The Impact of Increasing Staff Resources on Patient Flow in a Psychiatric Emergency Service.

作者信息

Chepenik Lara, Pinker Edieal

机构信息

Dr. Chepenik is with the Department of Psychiatry and the Department of Emergency Medicine and Dr. Pinker is with the School of Management, Yale University, New Haven, Connecticut (e-mail:

出版信息

Psychiatr Serv. 2017 May 1;68(5):470-475. doi: 10.1176/appi.ps.201600202. Epub 2017 Jan 3.

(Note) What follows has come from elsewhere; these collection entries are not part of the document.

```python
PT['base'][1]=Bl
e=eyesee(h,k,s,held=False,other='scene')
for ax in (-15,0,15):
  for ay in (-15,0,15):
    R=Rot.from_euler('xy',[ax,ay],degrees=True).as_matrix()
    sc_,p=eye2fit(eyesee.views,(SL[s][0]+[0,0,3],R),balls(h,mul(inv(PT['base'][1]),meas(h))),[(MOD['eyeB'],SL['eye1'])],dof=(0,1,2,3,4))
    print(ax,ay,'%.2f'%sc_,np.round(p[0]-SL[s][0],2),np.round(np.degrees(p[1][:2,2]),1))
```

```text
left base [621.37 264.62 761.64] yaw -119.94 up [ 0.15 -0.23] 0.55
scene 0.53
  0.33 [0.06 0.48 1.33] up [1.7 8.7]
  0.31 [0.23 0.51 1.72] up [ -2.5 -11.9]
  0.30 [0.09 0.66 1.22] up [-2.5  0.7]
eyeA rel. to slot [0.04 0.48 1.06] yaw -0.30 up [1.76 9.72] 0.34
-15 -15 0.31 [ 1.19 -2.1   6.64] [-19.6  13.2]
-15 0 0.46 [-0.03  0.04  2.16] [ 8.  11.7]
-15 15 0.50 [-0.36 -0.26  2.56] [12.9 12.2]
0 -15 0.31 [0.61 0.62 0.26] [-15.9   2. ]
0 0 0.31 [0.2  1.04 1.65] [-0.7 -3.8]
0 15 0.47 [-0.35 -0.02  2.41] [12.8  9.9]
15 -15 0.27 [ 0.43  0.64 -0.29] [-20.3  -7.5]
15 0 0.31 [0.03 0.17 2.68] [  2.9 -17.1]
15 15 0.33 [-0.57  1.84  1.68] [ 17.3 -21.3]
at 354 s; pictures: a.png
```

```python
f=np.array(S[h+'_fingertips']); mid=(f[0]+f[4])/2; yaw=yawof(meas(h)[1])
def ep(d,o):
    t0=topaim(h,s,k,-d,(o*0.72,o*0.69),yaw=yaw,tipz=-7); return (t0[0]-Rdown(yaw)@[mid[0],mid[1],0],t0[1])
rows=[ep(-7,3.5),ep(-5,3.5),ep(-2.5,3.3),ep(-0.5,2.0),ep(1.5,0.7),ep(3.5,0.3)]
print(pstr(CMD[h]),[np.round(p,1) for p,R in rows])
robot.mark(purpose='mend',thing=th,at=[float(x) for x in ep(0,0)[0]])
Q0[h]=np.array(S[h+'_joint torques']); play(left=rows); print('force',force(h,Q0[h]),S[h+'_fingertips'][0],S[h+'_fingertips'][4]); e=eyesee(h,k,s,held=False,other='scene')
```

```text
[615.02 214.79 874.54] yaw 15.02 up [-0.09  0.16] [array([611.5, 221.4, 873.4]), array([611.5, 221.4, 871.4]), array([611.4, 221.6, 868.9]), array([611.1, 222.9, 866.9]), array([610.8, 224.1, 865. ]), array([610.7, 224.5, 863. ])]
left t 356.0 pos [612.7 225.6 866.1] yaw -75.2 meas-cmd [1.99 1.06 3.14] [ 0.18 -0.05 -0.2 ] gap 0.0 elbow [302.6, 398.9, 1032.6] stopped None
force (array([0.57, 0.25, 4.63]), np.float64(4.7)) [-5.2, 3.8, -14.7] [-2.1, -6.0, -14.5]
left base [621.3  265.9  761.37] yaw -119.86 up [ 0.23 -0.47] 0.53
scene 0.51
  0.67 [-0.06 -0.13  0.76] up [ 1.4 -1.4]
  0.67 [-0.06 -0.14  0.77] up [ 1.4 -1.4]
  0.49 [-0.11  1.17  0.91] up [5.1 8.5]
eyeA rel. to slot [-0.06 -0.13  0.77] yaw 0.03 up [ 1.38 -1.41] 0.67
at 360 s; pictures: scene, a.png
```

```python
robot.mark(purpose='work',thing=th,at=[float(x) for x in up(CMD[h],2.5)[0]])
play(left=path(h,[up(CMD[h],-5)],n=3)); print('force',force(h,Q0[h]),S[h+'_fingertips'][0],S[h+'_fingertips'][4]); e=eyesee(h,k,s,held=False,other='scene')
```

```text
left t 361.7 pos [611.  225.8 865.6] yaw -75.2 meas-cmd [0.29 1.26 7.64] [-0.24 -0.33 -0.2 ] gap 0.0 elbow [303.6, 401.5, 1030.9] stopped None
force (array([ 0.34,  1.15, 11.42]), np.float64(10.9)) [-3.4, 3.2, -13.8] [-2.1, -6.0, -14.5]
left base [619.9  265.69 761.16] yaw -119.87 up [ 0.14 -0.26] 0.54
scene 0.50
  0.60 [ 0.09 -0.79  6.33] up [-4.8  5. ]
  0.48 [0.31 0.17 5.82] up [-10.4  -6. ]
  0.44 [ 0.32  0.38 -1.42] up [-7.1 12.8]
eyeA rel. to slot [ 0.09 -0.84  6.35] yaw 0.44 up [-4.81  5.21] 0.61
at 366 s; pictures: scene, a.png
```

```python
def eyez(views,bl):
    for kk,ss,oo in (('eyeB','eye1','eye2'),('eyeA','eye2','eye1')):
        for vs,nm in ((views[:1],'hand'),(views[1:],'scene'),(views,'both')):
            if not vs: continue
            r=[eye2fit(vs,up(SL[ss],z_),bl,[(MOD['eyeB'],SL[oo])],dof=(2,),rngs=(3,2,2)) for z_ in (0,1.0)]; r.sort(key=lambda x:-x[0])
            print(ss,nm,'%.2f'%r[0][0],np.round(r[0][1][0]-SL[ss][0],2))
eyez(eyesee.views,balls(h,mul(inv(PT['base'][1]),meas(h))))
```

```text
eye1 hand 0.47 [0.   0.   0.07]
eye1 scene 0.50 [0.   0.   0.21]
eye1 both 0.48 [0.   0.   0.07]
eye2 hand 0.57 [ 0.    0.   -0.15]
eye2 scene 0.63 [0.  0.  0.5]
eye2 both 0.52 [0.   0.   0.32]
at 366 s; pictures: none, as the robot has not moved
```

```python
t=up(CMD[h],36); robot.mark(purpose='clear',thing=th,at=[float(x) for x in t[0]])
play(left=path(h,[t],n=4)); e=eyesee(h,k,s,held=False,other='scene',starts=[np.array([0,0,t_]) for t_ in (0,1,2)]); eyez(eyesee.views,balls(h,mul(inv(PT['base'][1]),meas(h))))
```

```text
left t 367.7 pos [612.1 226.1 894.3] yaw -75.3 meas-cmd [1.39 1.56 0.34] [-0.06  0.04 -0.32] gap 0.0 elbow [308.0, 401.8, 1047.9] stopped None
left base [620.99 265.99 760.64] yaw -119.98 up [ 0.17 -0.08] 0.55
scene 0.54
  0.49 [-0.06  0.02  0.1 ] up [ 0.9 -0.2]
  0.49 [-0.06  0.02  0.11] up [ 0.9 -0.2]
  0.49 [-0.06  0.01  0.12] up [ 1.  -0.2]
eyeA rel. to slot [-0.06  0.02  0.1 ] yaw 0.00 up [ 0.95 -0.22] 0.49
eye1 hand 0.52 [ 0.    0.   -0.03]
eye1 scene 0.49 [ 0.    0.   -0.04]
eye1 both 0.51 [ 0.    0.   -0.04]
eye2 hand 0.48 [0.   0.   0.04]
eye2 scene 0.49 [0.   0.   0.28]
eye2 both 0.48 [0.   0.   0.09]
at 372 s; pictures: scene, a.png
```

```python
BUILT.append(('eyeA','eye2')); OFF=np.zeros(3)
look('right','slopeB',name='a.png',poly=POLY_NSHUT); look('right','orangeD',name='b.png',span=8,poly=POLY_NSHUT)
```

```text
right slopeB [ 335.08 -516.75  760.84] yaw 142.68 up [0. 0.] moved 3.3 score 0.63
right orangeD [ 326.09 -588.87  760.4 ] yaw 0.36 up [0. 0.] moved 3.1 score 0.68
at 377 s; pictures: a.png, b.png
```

DOI:10.1176/appi.ps.201600202
PMID:28045348
Abstract

OBJECTIVE

The study illustrates the use of approaches based on queuing theory to understand bottlenecks in patient flow. A queuing simulation was used to predict the potential benefits of additional clinical personnel on patient flow through a psychiatric emergency service (PES).

METHODS

A discrete-event simulation model was calibrated on the basis of two months of data collected in a PES. This model examined the effects of adding between .5 (half-time) and three additional providers to the 8 a.m. to 4 p.m. shift.

RESULTS

The model showed that an addition of a half-time clinician produced the biggest change in patient flow metrics. Average length of stay was predicted to drop from 38.1 hours to 33.2 hours for patients who were awaiting hospitalization and from 13.7 to 9.0 hours for patients who were eventually discharged. The number of patients waiting to see a provider decreased by two-thirds between 8 a.m. and 4 p.m., and it decreased by one-half during the rest of the day, even though the number of clinical staff remained the same. Adding more providers failed to reduce these numbers much further. Adding more than a half-time provider also failed to significantly reduce boarding (remaining in the PES while awaiting hospitalization).

CONCLUSIONS

Queuing simulation predicted a dramatic benefit to patient flow with a fairly small addition in clinician time, a benefit that persisted beyond the time during which the additional staff was on duty, especially when this staff was added during a period of high demand.

摘要

目的

本研究阐述了运用基于排队论的方法来理解患者流程中的瓶颈问题。采用排队模拟来预测增加临床人员对通过精神科急诊服务(PES)的患者流程可能产生的益处。

方法

基于在一个PES收集的两个月数据校准了一个离散事件模拟模型。该模型研究了在上午8点至下午4点的班次增加0.5个(兼职)至3名额外医护人员的影响。

结果

该模型显示,增加一名兼职临床医生对患者流程指标产生了最大变化。预计等待住院的患者平均住院时间将从38.1小时降至33.2小时,最终出院的患者平均住院时间将从13.7小时降至9.0小时。上午8点至下午4点之间等待看诊的患者数量减少了三分之二,当天其余时间减少了一半,尽管临床工作人员数量保持不变。增加更多医护人员未能进一步大幅降低这些数字。增加超过一名兼职医护人员也未能显著减少滞留(在等待住院期间留在PES)情况。

结论

排队模拟预测,在临床医生工作时间增加相当少的情况下,对患者流程有显著益处,这种益处会持续到额外工作人员值班时间之后,尤其是在需求高峰期增加工作人员时。